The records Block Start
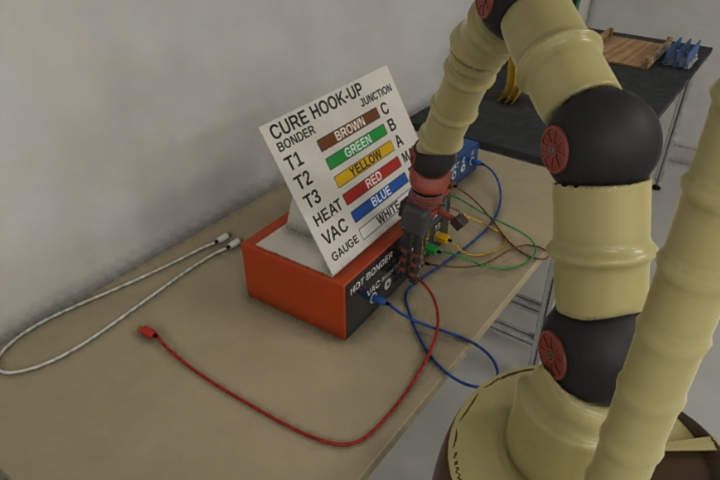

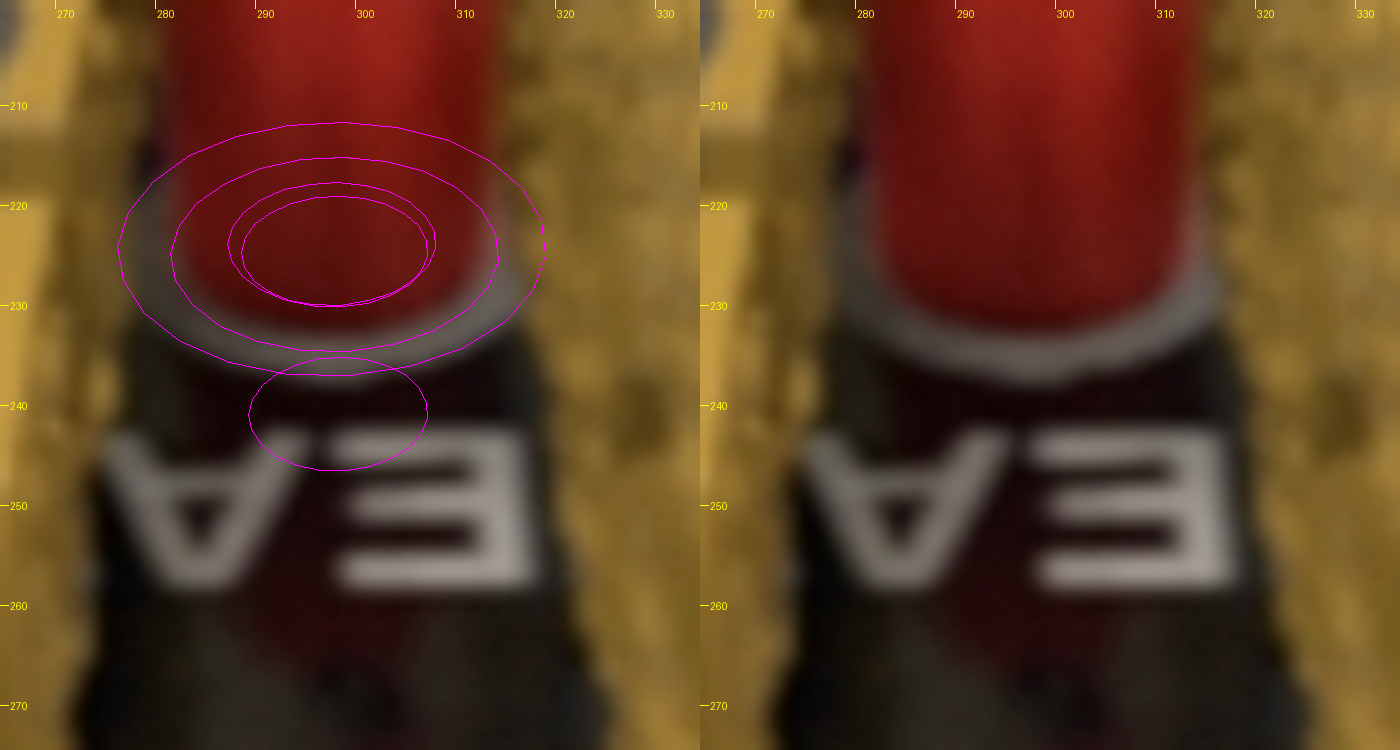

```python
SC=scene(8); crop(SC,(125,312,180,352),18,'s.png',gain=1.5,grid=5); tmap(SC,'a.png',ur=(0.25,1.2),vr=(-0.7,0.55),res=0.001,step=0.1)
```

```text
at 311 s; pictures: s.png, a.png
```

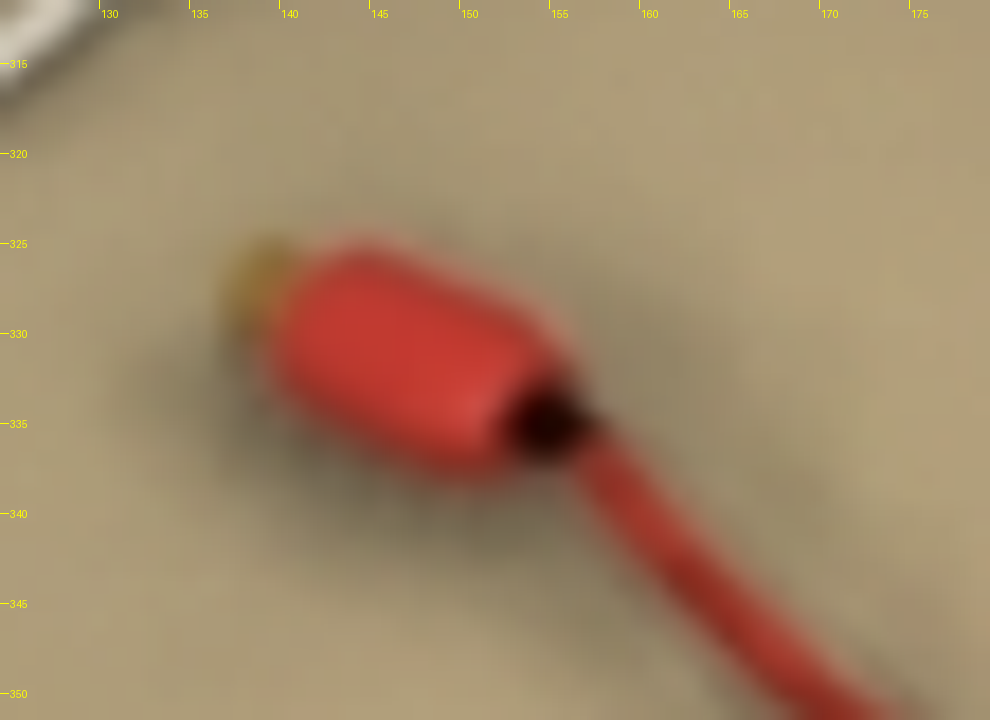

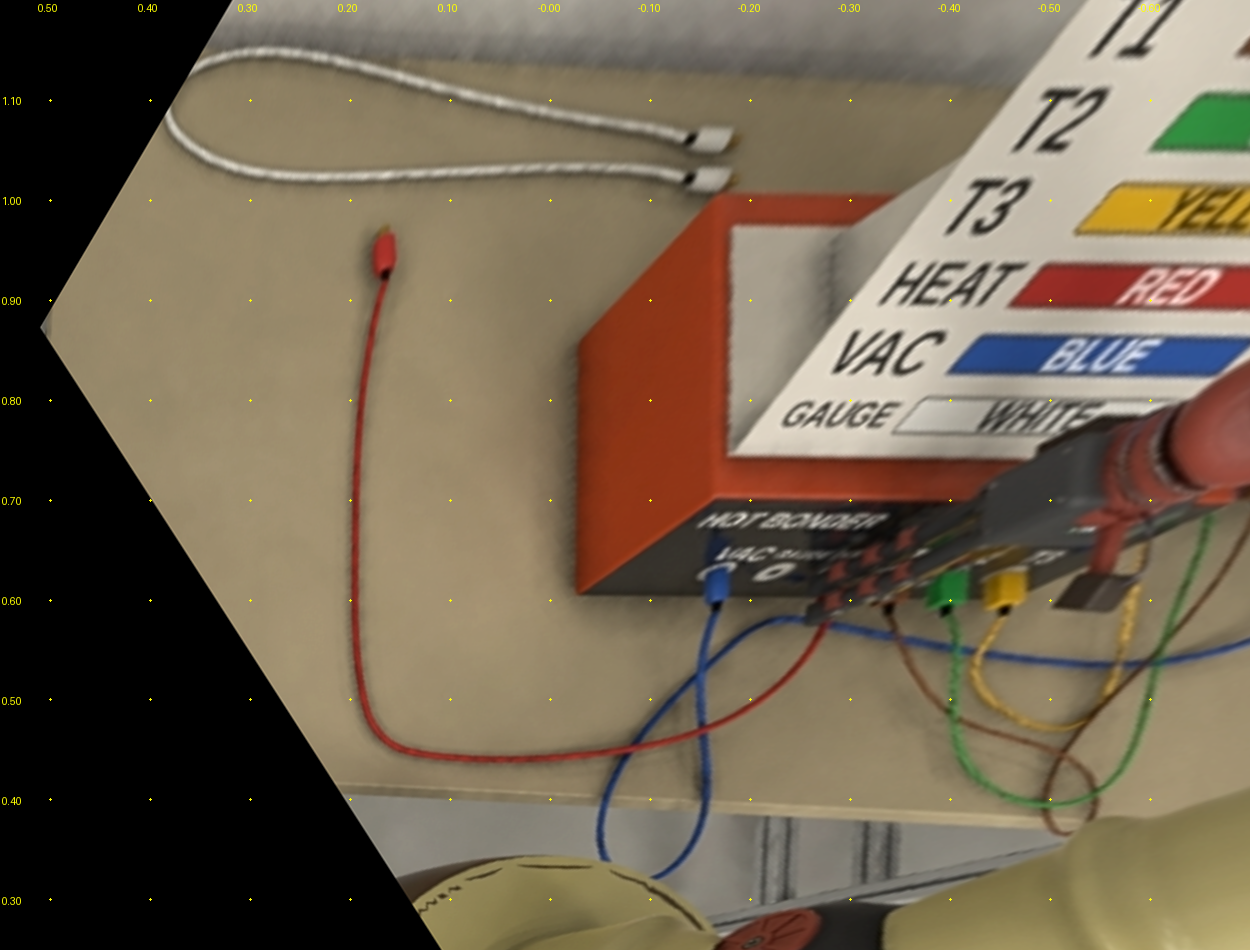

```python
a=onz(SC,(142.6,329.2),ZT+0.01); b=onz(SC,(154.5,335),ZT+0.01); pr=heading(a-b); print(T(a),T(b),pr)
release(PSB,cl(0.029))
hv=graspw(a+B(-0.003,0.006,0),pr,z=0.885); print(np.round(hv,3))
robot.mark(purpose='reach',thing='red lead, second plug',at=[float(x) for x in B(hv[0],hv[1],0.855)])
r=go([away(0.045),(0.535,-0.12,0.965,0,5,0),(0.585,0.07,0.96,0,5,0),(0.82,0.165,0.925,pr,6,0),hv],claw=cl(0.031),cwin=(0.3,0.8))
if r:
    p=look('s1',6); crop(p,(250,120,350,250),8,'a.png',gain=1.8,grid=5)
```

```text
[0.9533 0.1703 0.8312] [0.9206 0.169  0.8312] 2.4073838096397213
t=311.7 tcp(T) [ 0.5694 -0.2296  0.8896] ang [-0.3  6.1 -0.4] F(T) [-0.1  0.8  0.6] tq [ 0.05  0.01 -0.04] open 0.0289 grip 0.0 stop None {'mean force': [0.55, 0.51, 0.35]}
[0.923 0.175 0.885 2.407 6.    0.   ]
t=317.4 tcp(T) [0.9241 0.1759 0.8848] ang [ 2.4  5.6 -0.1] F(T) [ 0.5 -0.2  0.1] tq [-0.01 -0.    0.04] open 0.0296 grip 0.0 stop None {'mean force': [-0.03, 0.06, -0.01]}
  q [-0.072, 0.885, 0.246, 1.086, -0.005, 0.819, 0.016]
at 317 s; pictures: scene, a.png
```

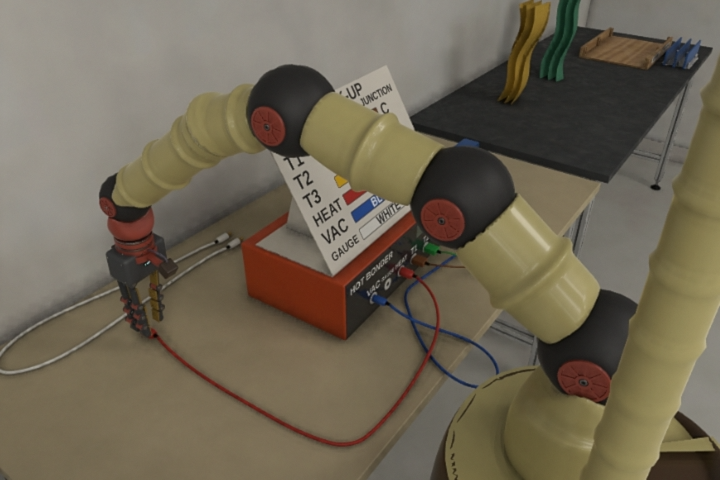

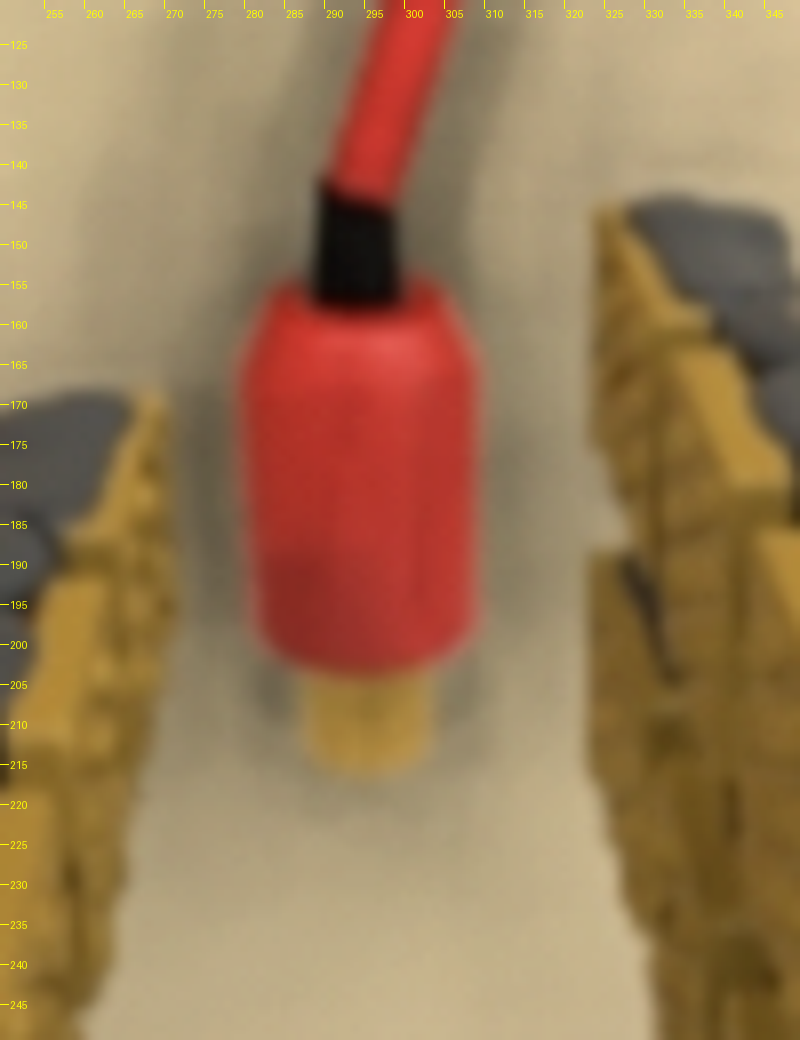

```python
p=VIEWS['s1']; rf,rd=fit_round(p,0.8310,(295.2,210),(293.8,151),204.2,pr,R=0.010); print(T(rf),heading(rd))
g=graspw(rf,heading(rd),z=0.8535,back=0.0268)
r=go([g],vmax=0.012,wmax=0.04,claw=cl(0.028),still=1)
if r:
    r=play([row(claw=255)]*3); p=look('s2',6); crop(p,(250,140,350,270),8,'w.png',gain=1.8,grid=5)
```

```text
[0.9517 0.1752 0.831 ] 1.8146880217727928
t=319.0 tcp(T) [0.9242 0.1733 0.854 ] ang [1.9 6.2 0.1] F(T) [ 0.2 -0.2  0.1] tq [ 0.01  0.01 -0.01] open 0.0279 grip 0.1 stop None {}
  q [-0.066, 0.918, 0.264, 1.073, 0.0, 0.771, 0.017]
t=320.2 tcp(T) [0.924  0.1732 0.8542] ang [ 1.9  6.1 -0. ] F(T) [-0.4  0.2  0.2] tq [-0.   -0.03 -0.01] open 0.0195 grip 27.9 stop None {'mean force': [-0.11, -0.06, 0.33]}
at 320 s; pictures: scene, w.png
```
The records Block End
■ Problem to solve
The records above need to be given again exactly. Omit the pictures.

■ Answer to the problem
```python
SC=scene(8); crop(SC,(125,312,180,352),18,'s.png',gain=1.5,grid=5); tmap(SC,'a.png',ur=(0.25,1.2),vr=(-0.7,0.55),res=0.001,step=0.1)
```

```text
at 311 s; pictures: s.png, a.png
```



```python
a=onz(SC,(142.6,329.2),ZT+0.01); b=onz(SC,(154.5,335),ZT+0.01); pr=heading(a-b); print(T(a),T(b),pr)
release(PSB,cl(0.029))
hv=graspw(a+B(-0.003,0.006,0),pr,z=0.885); print(np.round(hv,3))
robot.mark(purpose='reach',thing='red lead, second plug',at=[float(x) for x in B(hv[0],hv[1],0.855)])
r=go([away(0.045),(0.535,-0.12,0.965,0,5,0),(0.585,0.07,0.96,0,5,0),(0.82,0.165,0.925,pr,6,0),hv],claw=cl(0.031),cwin=(0.3,0.8))
if r:
    p=look('s1',6); crop(p,(250,120,350,250),8,'a.png',gain=1.8,grid=5)
```

```text
[0.9533 0.1703 0.8312] [0.9206 0.169  0.8312] 2.4073838096397213
t=311.7 tcp(T) [ 0.5694 -0.2296  0.8896] ang [-0.3  6.1 -0.4] F(T) [-0.1  0.8  0.6] tq [ 0.05  0.01 -0.04] open 0.0289 grip 0.0 stop None {'mean force': [0.55, 0.51, 0.35]}
[0.923 0.175 0.885 2.407 6.    0.   ]
t=317.4 tcp(T) [0.9241 0.1759 0.8848] ang [ 2.4  5.6 -0.1] F(T) [ 0.5 -0.2  0.1] tq [-0.01 -0.    0.04] open 0.0296 grip 0.0 stop None {'mean force': [-0.03, 0.06, -0.01]}
  q [-0.072, 0.885, 0.246, 1.086, -0.005, 0.819, 0.016]
at 317 s; pictures: scene, a.png
```



```python
p=VIEWS['s1']; rf,rd=fit_round(p,0.8310,(295.2,210),(293.8,151),204.2,pr,R=0.010); print(T(rf),heading(rd))
g=graspw(rf,heading(rd),z=0.8535,back=0.0268)
r=go([g],vmax=0.012,wmax=0.04,claw=cl(0.028),still=1)
if r:
    r=play([row(claw=255)]*3); p=look('s2',6); crop(p,(250,140,350,270),8,'w.png',gain=1.8,grid=5)
```

```text
[0.9517 0.1752 0.831 ] 1.8146880217727928
t=319.0 tcp(T) [0.9242 0.1733 0.854 ] ang [1.9 6.2 0.1] F(T) [ 0.2 -0.2  0.1] tq [ 0.01  0.01 -0.01] open 0.0279 grip 0.1 stop None {}
  q [-0.066, 0.918, 0.264, 1.073, 0.0, 0.771, 0.017]
t=320.2 tcp(T) [0.924  0.1732 0.8542] ang [ 1.9  6.1 -0. ] F(T) [-0.4  0.2  0.2] tq [-0.   -0.03 -0.01] open 0.0195 grip 27.9 stop None {'mean force': [-0.11, -0.06, 0.33]}
at 320 s; pictures: scene, w.png
```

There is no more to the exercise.